Bid-ask spread

Discussion in 'App Development' started by Aquarians, Feb 5, 2018.

  1. You know you are getting robbed when the bid-ask spread is high.

    I'm getting emails from recruiters presenting themselves like: "I am Mediocre Nobody finance recruiter drone based in London. I work with tier 1 investment banks and hedge funds, such as JP Morgan, Morgan Stanley and Goldman Sachs, to name a few. [blah blah blah]".

    So what do we have here: Mr. Zero, "recruiting" for Corporation Infinity. Nothing smelly about this astronomical spread, not at all something that will rob you of your time, money (opportunity cost on the time wasted with these useless piece of shits) and self-esteem (essential for carrying on in this business).
     
    Last edited: Feb 5, 2018
    tomorton likes this.
  2. zdreg

    zdreg

    what are they trying to sell you that you don't want? please explain.
     
  3. Jumping trough hoops like 1000 other monkeys so they make one sale.
     
  4. zdreg

    zdreg

    I have only the vaguest idea what you talking about. what exactly do they want from you?
     
  5. Take some automated coding challenge (most despicable since it burns none of their time so they can pit you against 10,000 college kids who train for this sort of stuff). Online whiteboard interviews otherwise, a little bit better since there's a guy on their side wasting his time too, hardly paying attention among sounds of keyboard clicking and talking with other guys in the office. And give you the sort of relevant problems that you face as a quant dev, like finding find how many permutations do you need to make a word an anagram of the other or count all palindrome sub-strings in a string. And if you don't do it fast enough as having seen the problem before but not looking like you seen it before, you're disqualified. And even if you actually solve it in the half an hour to an hour that you have but you haven't solved it *optimally* as the well-rested guys with lots of time to burn on stupid problems have eventually come upon after months of mingling and tweaking, then you're also disqualified.
     
    zdreg likes this.
  6. It appears that the OP was trying to tell the following story.

    While being interviewed for a quant position at an investment bank, he was asked to write a program to count the palindromes in a given word. The night before, the OP did not sleep well, and on the day of the interview, he felt antagonistic towards his potential employer, on the basis of "if you are a first-rate bank, why are you using a third-rate recruiter?" Predictably, the OP's disposition towards the interview process made him fail the test. The position was offered to another candidate, whose program counted the palindromes in an efficient and elegant way, and who did not complain about how the interview process was conducted.
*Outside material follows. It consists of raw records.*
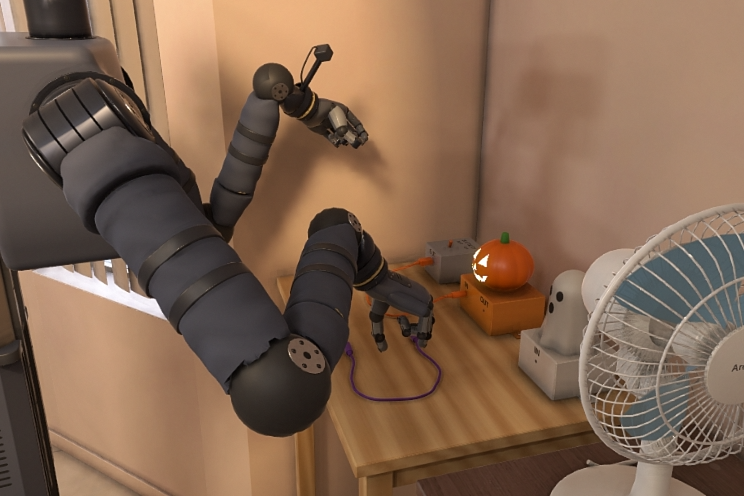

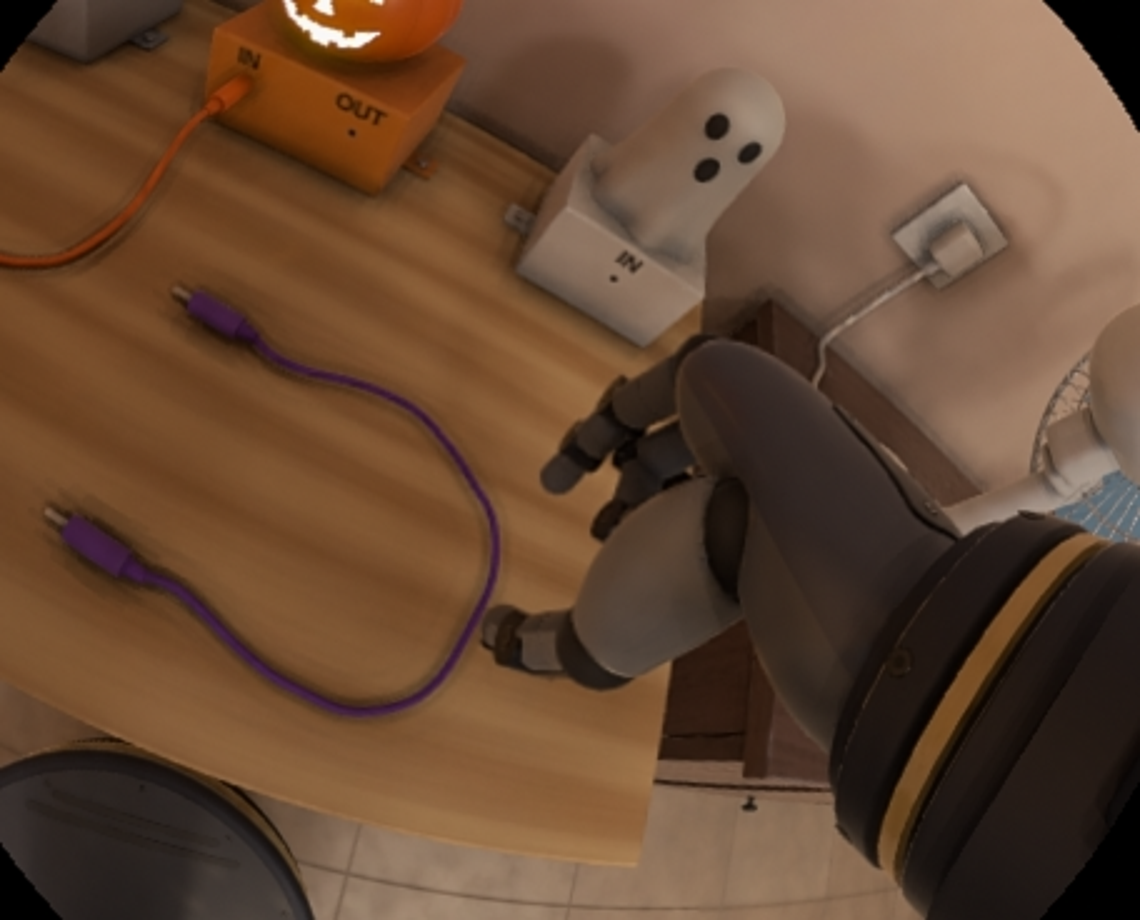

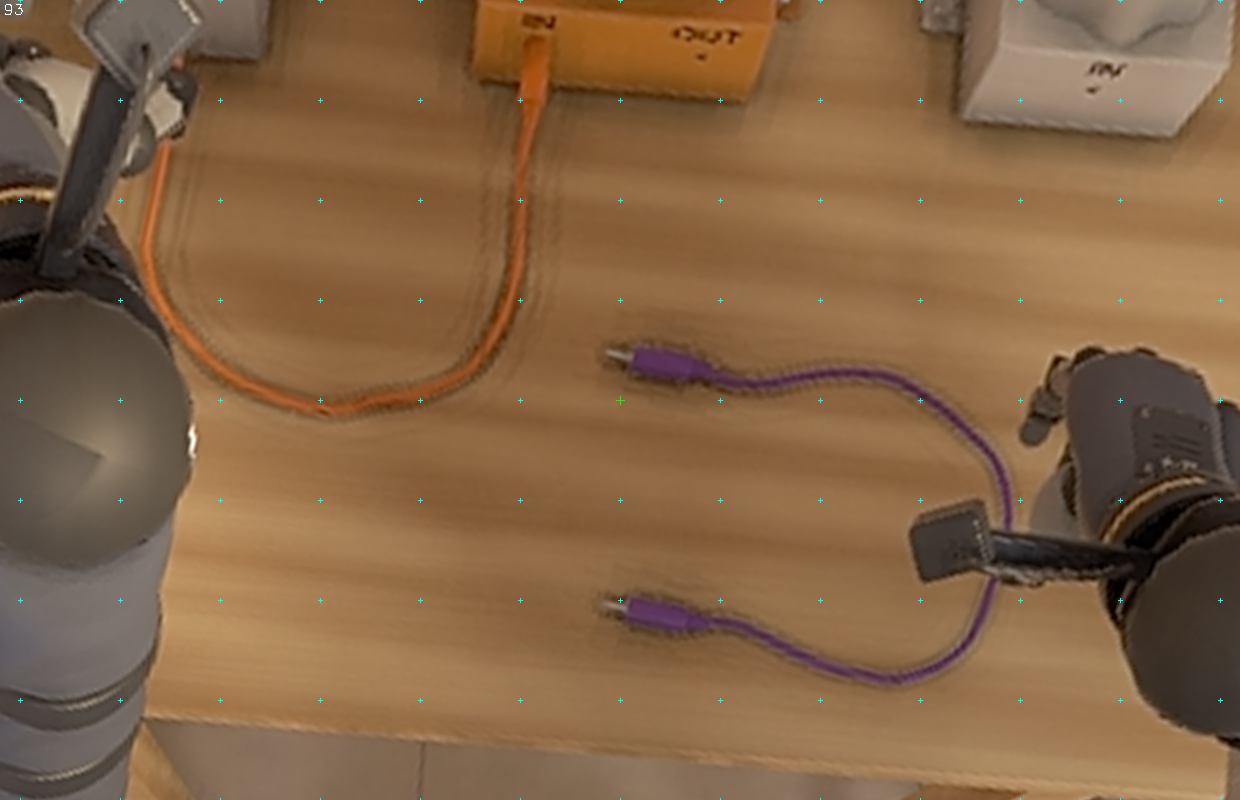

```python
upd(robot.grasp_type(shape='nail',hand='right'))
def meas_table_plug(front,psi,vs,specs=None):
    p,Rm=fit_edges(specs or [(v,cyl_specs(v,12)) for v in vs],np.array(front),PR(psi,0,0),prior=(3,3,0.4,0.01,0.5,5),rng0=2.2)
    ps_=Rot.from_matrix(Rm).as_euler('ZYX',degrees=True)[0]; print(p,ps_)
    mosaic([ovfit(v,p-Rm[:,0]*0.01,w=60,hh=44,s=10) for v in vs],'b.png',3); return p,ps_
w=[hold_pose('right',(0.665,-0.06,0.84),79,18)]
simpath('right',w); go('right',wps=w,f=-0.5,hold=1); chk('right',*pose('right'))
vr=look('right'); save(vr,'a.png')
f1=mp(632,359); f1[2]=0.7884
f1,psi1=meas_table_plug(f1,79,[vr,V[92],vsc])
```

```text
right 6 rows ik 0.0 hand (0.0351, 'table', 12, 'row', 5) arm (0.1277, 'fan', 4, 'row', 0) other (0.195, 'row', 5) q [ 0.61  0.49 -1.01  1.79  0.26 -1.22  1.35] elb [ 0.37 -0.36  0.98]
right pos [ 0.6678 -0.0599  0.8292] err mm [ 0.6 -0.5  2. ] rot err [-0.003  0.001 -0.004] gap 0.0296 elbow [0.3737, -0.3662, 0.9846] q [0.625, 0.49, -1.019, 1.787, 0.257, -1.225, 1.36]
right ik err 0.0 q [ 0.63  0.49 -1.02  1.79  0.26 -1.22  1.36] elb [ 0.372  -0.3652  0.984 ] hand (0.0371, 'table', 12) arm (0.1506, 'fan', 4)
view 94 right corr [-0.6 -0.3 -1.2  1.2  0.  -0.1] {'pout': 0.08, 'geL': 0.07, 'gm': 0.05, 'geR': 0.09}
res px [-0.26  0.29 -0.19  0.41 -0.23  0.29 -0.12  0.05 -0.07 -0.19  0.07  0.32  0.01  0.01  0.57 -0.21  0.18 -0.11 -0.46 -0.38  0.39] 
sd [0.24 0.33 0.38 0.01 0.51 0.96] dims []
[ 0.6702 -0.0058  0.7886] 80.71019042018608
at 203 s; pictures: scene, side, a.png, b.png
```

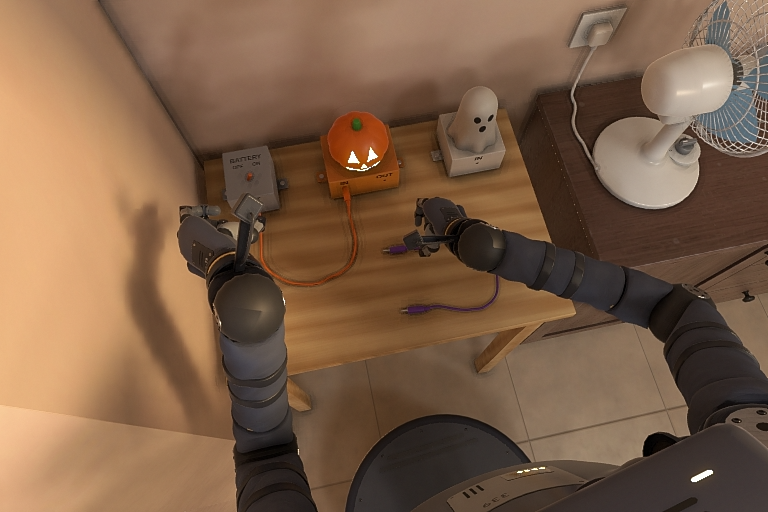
    Not much of a story, if you ask me.
     
    Last edited: Feb 5, 2018
  7. zdreg

    zdreg

    thank you for your reply. if not for the fact that you offered a clue by creating the thread in the programming forum how would someone understand what you are referring to? i read your post and the title and understood it to be related to trading financial instruments.
     
  8. Well, it's related to programmers. I thought of renaming the thread to "Bid-ask spread in recruiters" but it's too late now.
     
  9. The proposed new subject, "Bid-ask spread in recruiters" still does not make any sense. Following the OP's venting, I suppose the appropriate subject would be "Why are top investment banks not using top recruiters?".
     
  10. No, it's a bid-ask spread analogy. On the markets you get burned when you enter trades where the bid ask spread is too high. Zero working for infinity is a similar situation.